Спросив, где река, я оказался на единственной тропе и уже не боялся ошибиться. Спускаться пришлось с отвесной песчаной горы, где-то сбоку от меня просматривалась проплешина большой поляны. Солнце жарко било тонким еще лучом. Ему пока не удавалось прогреть скромные змейки сквознячков, но глаза оно слезило, используя малейшее слюдяное окошко лежащего под ногами камешка. Вскоре я различил в ветвях вспыхивающие стразы небольшой воды, и становилось слышно, как моя компания невнятно шумела на берегу. Я спустился к берегу, солнце оказалось над моими друзьями, и я не мог смотреть на них прямо, поэтому с излишней аккуратностью обходил корни, задушенные песком, улыбаясь и чувствуя, что среди друзей преобладают неизвестные голоса. Шерстневская знакомая должна была захватить с собой жениха-химика, учащегося в МГУ. Шерстнев (хотя я и подозревал, что у него к ней любопытные чувства) больше радовался обещанию химика изготовить интересную алкогольную смесь, действующую раза в три сильнее простого спирта.
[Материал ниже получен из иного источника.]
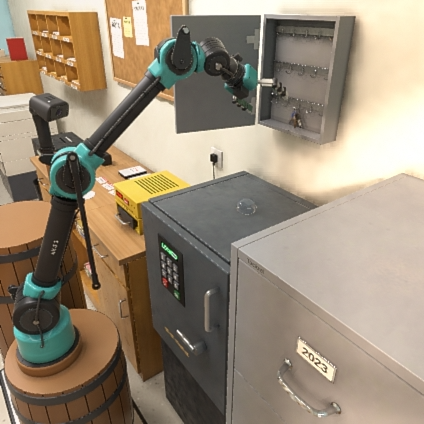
Берег был будто вытерт и прорежен своим удачным свойством: это был единственный в обозримой округе удобный выход к воде. Песка мало было, и он имел вид рассеянного при помощи совка завезенного материала, так странно смотрелась торчащая сквозь него нелепая травка и тощие кустики, украшенные россыпью печатных обрывков, папиросными пачками, мошками и бутылками из-под дешевого вина, в некоторые из них были напиханы окурки. Шерстневка, — подумалось мне. Остальной берег был покрыт травой, но по большей части оказался склизким, как водопой. Выше по берегу, на подъеме к соснам, лежало несколько промасленных газетных свертков, салфетка среди съежившихся огуречных попок и почерневших помидоров. Несколько пепелищ бережно избежали сравнения со свалкой (уважение к серебряным сединам свежей золы), если не считать осколков яичной скорлупы в одном из них. Мне почудилось проеденное золой резиновое изделие. Я, кажется, впервые видел эту вещь, поэтому отнесся к неуместному артефакту не без гадливого интереса, особенно дивясь мысли — как это было возможно в людном месте? Оказалось — на боку сморщился Кот Леопольд: невинные останки детского праздника. Река — болотистый волжский отток — была мутной, близкий противоположный берег представлял собой сплошную камышовую степь, за которой в дымке возникали уважительно крупные тополя.
Мне уже не терпелось, чтобы кто-нибудь заметил меня и выразил радость. Я представлял себя медленно идущим вдоль берега, рубашка расстегнута, взгляд равнодушно скользит над водой, хорошо бы бросать в нее камешки, но — чего нет, того нет, — Вторая Юлия бежит ко мне с таким пронзительным приветствием, будто совсем одичала в туземном раю, где ждут меня целую вечность, а Первая — Первая Юлия теплым сиянием расцветает за ней, как неимоверно большое солнце на гравюре. Передо мной смеялись, но в голосах и силуэтах этой компании не было ничего близкого. Сомкнув жалюзи из пальцев параллельно взгляду, я увидел долговязого парня, покрытого красными пятнами и валяющегося ногами в воде, тогда как другой — неуемный весельчак с хорошо налаженным голосом — помогал двум девушкам упаковывать лежащего в мокрый песок, норовя вырастить башенку на плавках. Парень попытался подняться, отряхнулся, говоря: «Как-то холодно стало! Сейчас я встану», — после чего упал, раскинув руки, в свой же песчаный силуэт. Еще три девушки и юноша в очках сидели вокруг бумажной скатерти-мелкашки, чинно держа в руках крышки термосов и железные кружки, после пригубления которых все стали встряхивать руками и перебирать на столе, чем бы можно было быстро заесть. И хотя я надеялся, что могу спутать, видя своих друзей (подумать только, и Юлий) впервые в купальных костюмах, но уже понял, что это не мои. Чуть дальше этих ребят на надувном матрасе устроилась миниатюрная девушка, и рядом, лежа прямо на песке животом, полный парень в плотной брезентовой куртке невозмутимо читал книгу. В другой стороне паслась компания повзрослее и пошумнее, в ней жарили мясо на огне и с грузным гиканьем кидались, будто в гарнир, в чечевичного цвета воду.